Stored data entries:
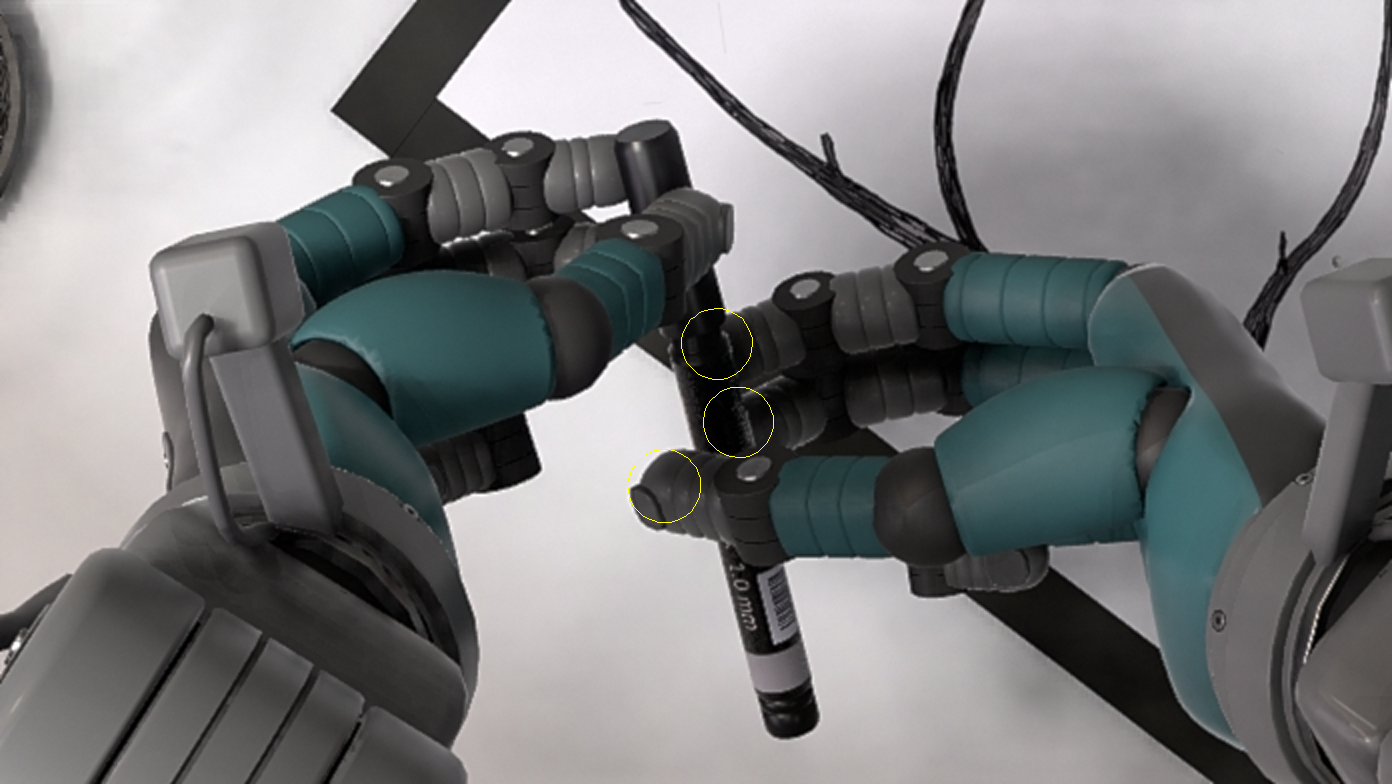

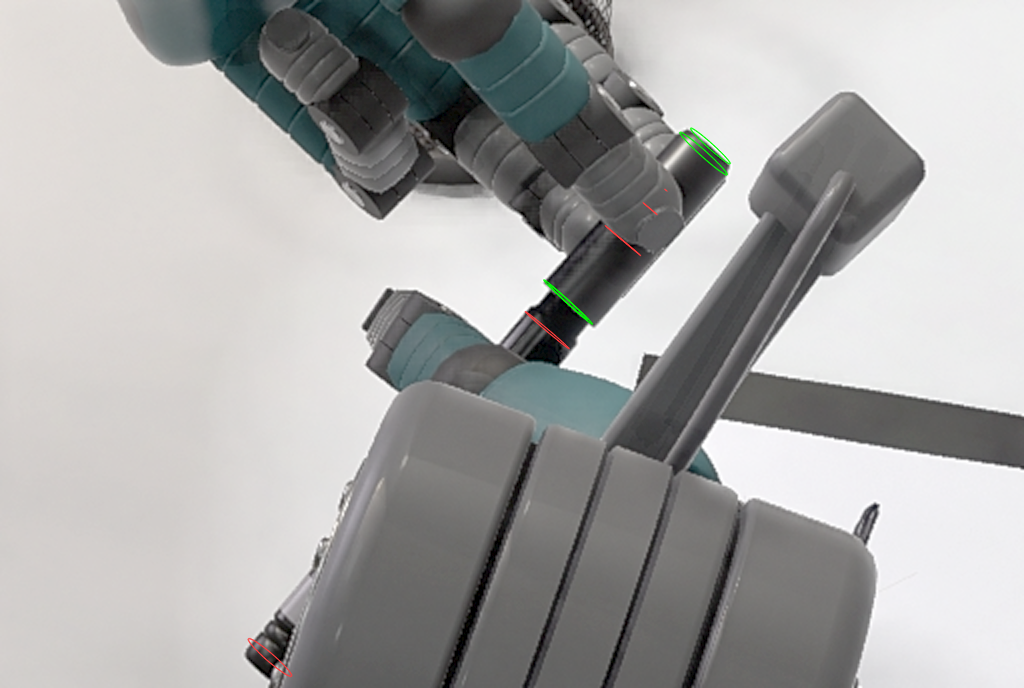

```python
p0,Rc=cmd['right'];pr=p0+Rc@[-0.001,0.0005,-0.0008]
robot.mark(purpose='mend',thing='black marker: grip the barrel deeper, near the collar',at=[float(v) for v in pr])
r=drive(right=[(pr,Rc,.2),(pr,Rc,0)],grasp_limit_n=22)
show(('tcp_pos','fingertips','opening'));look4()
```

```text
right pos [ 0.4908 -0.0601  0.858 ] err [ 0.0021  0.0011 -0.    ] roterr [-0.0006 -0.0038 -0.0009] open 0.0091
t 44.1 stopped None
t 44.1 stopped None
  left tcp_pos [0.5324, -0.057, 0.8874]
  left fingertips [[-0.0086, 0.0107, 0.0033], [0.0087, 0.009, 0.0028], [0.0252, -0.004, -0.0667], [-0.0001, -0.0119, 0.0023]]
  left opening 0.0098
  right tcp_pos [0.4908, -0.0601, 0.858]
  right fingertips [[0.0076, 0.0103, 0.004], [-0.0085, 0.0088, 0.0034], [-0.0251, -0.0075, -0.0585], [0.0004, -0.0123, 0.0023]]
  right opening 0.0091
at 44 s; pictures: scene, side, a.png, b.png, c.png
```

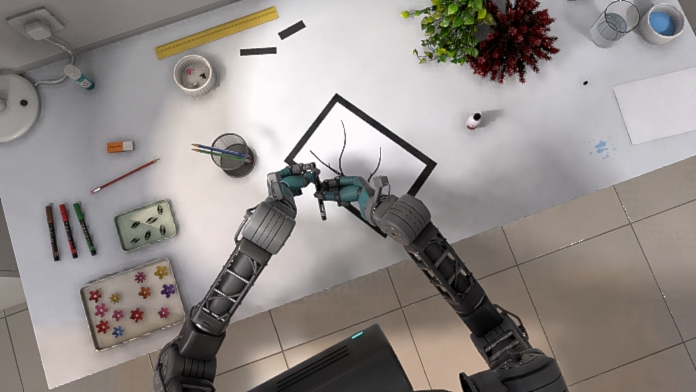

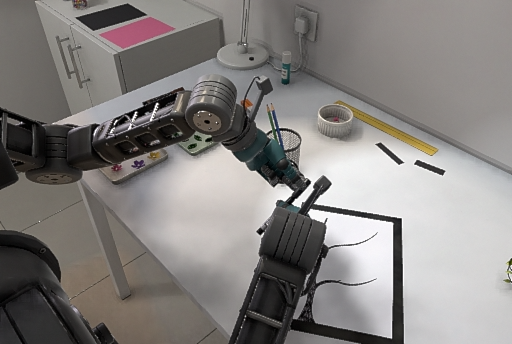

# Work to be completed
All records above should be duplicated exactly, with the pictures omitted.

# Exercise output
```python
p0,Rc=cmd['right'];pr=p0+Rc@[-0.001,0.0005,-0.0008]
robot.mark(purpose='mend',thing='black marker: grip the barrel deeper, near the collar',at=[float(v) for v in pr])
r=drive(right=[(pr,Rc,.2),(pr,Rc,0)],grasp_limit_n=22)
show(('tcp_pos','fingertips','opening'));look4()
```

```text
right pos [ 0.4908 -0.0601  0.858 ] err [ 0.0021  0.0011 -0.    ] roterr [-0.0006 -0.0038 -0.0009] open 0.0091
t 44.1 stopped None
t 44.1 stopped None
  left tcp_pos [0.5324, -0.057, 0.8874]
  left fingertips [[-0.0086, 0.0107, 0.0033], [0.0087, 0.009, 0.0028], [0.0252, -0.004, -0.0667], [-0.0001, -0.0119, 0.0023]]
  left opening 0.0098
  right tcp_pos [0.4908, -0.0601, 0.858]
  right fingertips [[0.0076, 0.0103, 0.004], [-0.0085, 0.0088, 0.0034], [-0.0251, -0.0075, -0.0585], [0.0004, -0.0123, 0.0023]]
  right opening 0.0091
at 44 s; pictures: scene, side, a.png, b.png, c.png
```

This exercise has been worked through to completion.